There are still some overwrought discussions about trees. More than a year after an ice storm felled Augusta National’s famed Eisenhower Tree, club chairman Billy Payne spoke emotionally about it at the 2015 Masters. After describing the challenge of creating “an appropriate lasting memory of this tree,” he announced that two grafts and a seedling had been preserved from it. “Priceless specimens,” he called them.
And not all clubs view Oakmont as a model to follow.
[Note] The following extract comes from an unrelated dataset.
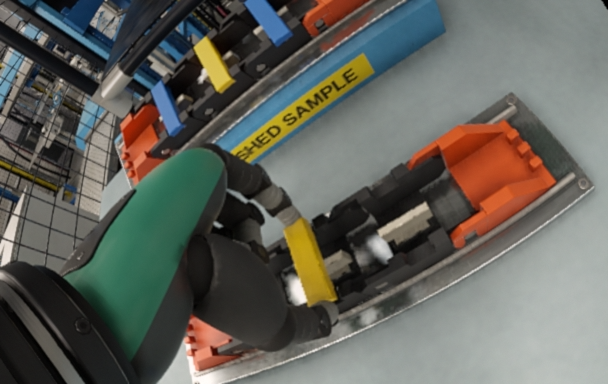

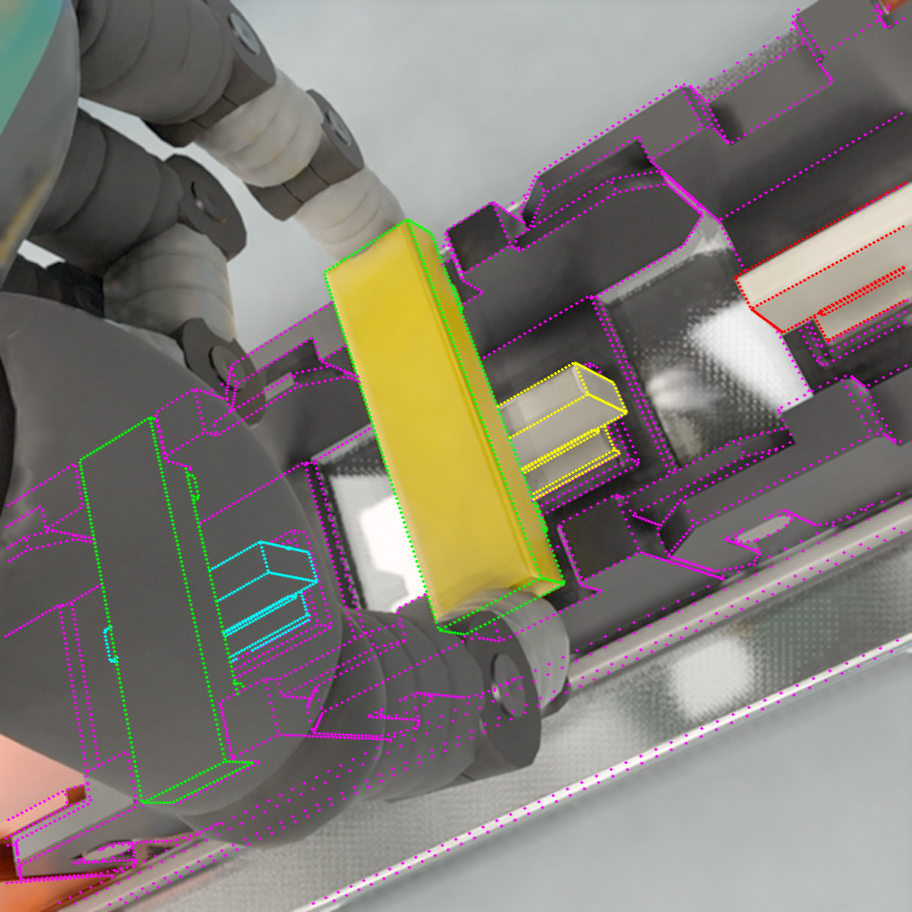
Keith Foster, a longtime course architect who has led tree removal programs, said clubs often tell him they don’t want to go to Oakmont’s extreme. “What people perceive of Oakmont is a total nuke of all trees,” he said.
But many famous clubs, such as Baltusrol and New York’s Winged Foot, have already removed trees on a much smaller scale. And Brauer, the architect, said Oakmont continues to come up in talks with clubs that are considering doing the same, making a once-radical idea seem rational.
“My gut is, this will take hold as a movement in golf, sort of like minimalism,” he said. “I think it will finally take off after Oakmont.”